経済・社会

2022.04.26 06:00

ウクライナ国営郵便にサイバー攻撃 ロシア軍艦に「中指」の切手発売後

スネーク島事件を記念した郵便切手セット。黒海に沈んだばかりのロシア軍艦「モスクワ」を見つめるウクライナ国境兵士が描かれている。ウクライナ郵政公社は、ロシア軍による降伏勧告を無視した兵士に敬意を表し、切手セットを発行した。(Photo by Metin Aktas/Anadolu Agency via Getty Images)

国営ウクライナ郵政サービスは4月22日、大量のデータを送りつけられる「DDoS攻撃」を受け、オンラインショップなど一部のシステムが一時的に利用できなくなったと明らかにした。同社はこれに先立ち、ロシア黒海艦隊の旗艦「モスクワ」に向かって中指を突き立てるウクライナ兵が描かれた記念切手を発売していた。
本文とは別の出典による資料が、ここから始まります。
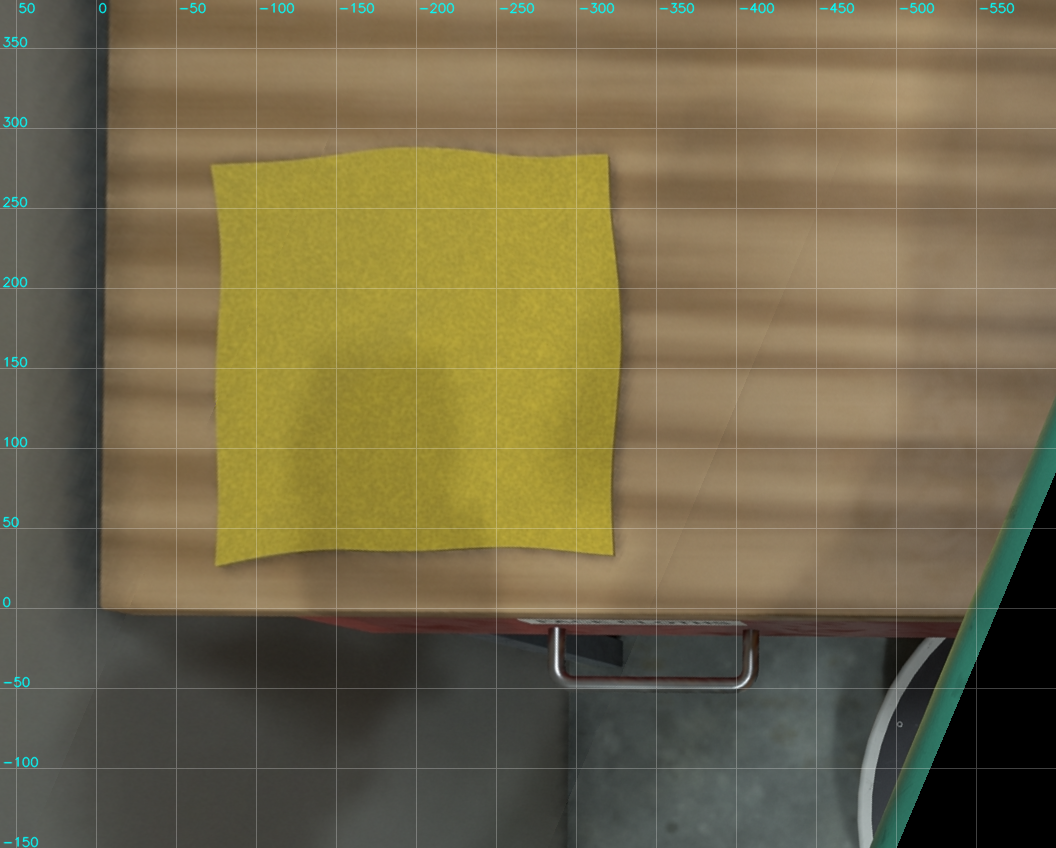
ロイターによるとウクライナ郵政サービスは、インターネットプロバイダーと協力して復旧に努めていると説明している。疑われる攻撃元については言及していない。

同社は12日、ロシアのミサイル巡洋艦「モスクワ」を背景に、ウクライナの国境警備隊員が右手の中指を突き立てる絵柄の切手を売り出していた。ロシアがウクライナに侵攻した2月24日、黒海のズミイヌイ島(スネーク島)で警備していた部隊がロシア側からの降伏要求に対し、「ロシアの軍艦、くたばれ」と返答して拒否したエピソードが基になっている。

ロシアの侵略に対するウクライナの勇敢な抵抗を象徴するこの切手は大きな人気を集め、首都キーウの郵便局では数時間待ちの行列もできた。国外からもオンラインで500ドル(約6万4000円)あまりで購入されていた。

島を警備していた隊員13人は当初、殺害されたとみられていたが、その後、ロシア側の捕虜になっていたことが判明。一部は捕虜交換で解放されて帰国している。一方、「モスクワ」は今月沈没した。ロシア側は爆発事故が原因と主張しているが、米国防総省の高官らによるとウクライナの対艦ミサイル「ネプチューン」2発が命中した。

ウクライナでは先月、送電網がサイバー攻撃の標的にされたほか、国内最大の固定通信回線企業がサイバー攻撃でサービス停止に追い込まれた。これらの攻撃についてはウクライナはロシアによる犯行だと非難している。ロシア政府は関与を否定している。